Porque somos hechura suya, creados en Cristo Jesús para buenas obras, las cuales Dios preparó de antemano para que anduviésemos en ellas.

Rendirse es una palabra difícil de digerir. Rendirse suena como perder, y a nadie le gusta sentirse como un perdedor. No es de extrañar que sea difícil rendirse a Dios. Nuestro instinto humano nos dice que rendirse a Él puede no funcionar a nuestro favor. Tal vez esté enojado con nosotros, o tal vez simplemente perdamos el control sobre lo que queremos. Pero las Escrituras nos dicen que rendirse a Jesús es lo que más nos conviene.

Dios le ha dado a Jesús autoridad suprema y completa sobre toda la creación. Doblar rodilla, un signo de sumisión y lealtad, es la respuesta apropiada para el soberano del universo. Vemos esto en la relación entre reyes o reinas y sus súbditos. Pero con Jesús como nuestro gobernante, sabemos que nos tratará con perfecta bondad amorosa, y que Su plan y propósitos para nuestras vidas siempre serán buenos, incluso si en algún momento son difíciles y dolorosos.

Dios nos ha creado, y también nos ha liberado de la pena y la esclavitud al pecado. Nos ha prometido una vida de libertad y de abundancia. No tenemos ninguna razón para acobardarnos por temor a lo que la sumisión a Él nos traerá. Él no tiene ningún deseo de hacer que nuestras vidas sean miserables, pero quiere que experimentemos un reino caracterizado por el amor.

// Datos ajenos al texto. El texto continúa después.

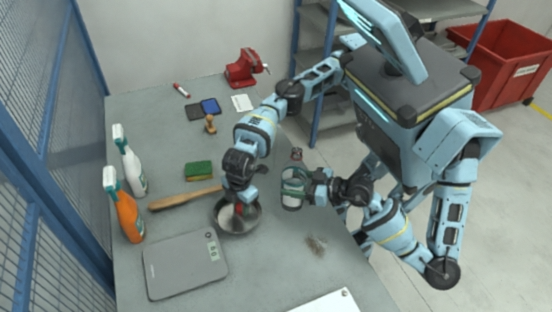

Seguir a Jesús de todo corazón requiere sumisión a él. No podemos seguir nuestra propia agenda y al mismo tiempo seguirlo a Él. Tratar de hacer ambas cosas creará más tensión y estrés. No sabemos a dónde nos llevará, pero sí sabemos que es bueno y confiable. Y Él nos creó para las buenas obras, que ya ha preparado para nosotros.

Ahora es el momento de darle las riendas para guiar tu vida al mejor lugar, más allá de lo que puedas imaginar por ti mismo.

Los próximos seis días desentrañan cada frase de una oración diaria de rendición a Jesús que puede cambiar dramáticamente su caminar con Él.

Señor Jesús, me entrego a Ti.

En el poder de Tu Espíritu….

Iré a donde quieras que vaya.

Haré lo que quieras que haga.

Diré lo que quieras que diga.

Daré lo que quieres que dé.

Para Tu honor y gloria. Amén.

¿Estás preparado para postrarte y rendirte a Jesús como tu Salvador y Señor? Si hay algo que te retiene, simplemente dícelo en oración o escribe una carta que explique lo que lo hace que sea tan difícil.